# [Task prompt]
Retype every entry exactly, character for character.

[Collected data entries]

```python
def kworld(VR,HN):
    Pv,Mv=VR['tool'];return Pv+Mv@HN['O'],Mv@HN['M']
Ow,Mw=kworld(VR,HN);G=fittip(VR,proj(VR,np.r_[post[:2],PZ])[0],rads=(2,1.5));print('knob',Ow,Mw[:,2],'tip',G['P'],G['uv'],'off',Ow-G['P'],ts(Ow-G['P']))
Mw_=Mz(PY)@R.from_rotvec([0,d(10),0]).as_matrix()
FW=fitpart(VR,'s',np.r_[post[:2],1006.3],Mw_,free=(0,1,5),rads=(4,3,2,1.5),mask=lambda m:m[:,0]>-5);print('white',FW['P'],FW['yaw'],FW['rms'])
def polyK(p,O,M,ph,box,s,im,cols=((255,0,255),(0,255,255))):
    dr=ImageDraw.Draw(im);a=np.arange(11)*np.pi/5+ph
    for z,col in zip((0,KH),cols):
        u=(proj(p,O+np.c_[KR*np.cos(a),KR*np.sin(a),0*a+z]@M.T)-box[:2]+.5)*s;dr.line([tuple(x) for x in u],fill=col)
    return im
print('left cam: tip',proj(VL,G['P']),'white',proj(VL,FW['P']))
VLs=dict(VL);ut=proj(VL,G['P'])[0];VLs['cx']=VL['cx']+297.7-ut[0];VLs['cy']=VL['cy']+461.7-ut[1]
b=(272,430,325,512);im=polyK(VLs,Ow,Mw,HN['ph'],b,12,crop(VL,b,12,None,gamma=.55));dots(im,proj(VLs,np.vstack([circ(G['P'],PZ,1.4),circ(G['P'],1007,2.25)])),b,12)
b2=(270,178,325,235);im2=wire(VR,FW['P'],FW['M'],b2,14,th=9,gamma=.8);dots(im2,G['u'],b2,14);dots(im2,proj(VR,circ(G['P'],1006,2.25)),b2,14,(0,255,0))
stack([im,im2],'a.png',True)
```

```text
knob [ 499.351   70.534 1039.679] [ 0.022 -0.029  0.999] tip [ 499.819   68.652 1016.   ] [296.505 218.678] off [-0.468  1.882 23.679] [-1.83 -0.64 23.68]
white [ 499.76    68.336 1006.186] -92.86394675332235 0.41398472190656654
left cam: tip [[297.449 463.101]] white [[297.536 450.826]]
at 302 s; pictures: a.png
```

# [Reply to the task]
```python
def kworld(VR,HN):
    Pv,Mv=VR['tool'];return Pv+Mv@HN['O'],Mv@HN['M']
Ow,Mw=kworld(VR,HN);G=fittip(VR,proj(VR,np.r_[post[:2],PZ])[0],rads=(2,1.5));print('knob',Ow,Mw[:,2],'tip',G['P'],G['uv'],'off',Ow-G['P'],ts(Ow-G['P']))
Mw_=Mz(PY)@R.from_rotvec([0,d(10),0]).as_matrix()
FW=fitpart(VR,'s',np.r_[post[:2],1006.3],Mw_,free=(0,1,5),rads=(4,3,2,1.5),mask=lambda m:m[:,0]>-5);print('white',FW['P'],FW['yaw'],FW['rms'])
def polyK(p,O,M,ph,box,s,im,cols=((255,0,255),(0,255,255))):
    dr=ImageDraw.Draw(im);a=np.arange(11)*np.pi/5+ph
    for z,col in zip((0,KH),cols):
        u=(proj(p,O+np.c_[KR*np.cos(a),KR*np.sin(a),0*a+z]@M.T)-box[:2]+.5)*s;dr.line([tuple(x) for x in u],fill=col)
    return im
print('left cam: tip',proj(VL,G['P']),'white',proj(VL,FW['P']))
VLs=dict(VL);ut=proj(VL,G['P'])[0];VLs['cx']=VL['cx']+297.7-ut[0];VLs['cy']=VL['cy']+461.7-ut[1]
b=(272,430,325,512);im=polyK(VLs,Ow,Mw,HN['ph'],b,12,crop(VL,b,12,None,gamma=.55));dots(im,proj(VLs,np.vstack([circ(G['P'],PZ,1.4),circ(G['P'],1007,2.25)])),b,12)
b2=(270,178,325,235);im2=wire(VR,FW['P'],FW['M'],b2,14,th=9,gamma=.8);dots(im2,G['u'],b2,14);dots(im2,proj(VR,circ(G['P'],1006,2.25)),b2,14,(0,255,0))
stack([im,im2],'a.png',True)
```

```text
knob [ 499.351   70.534 1039.679] [ 0.022 -0.029  0.999] tip [ 499.819   68.652 1016.   ] [296.505 218.678] off [-0.468  1.882 23.679] [-1.83 -0.64 23.68]
white [ 499.76    68.336 1006.186] -92.86394675332235 0.41398472190656654
left cam: tip [[297.449 463.101]] white [[297.536 450.826]]
at 302 s; pictures: a.png
```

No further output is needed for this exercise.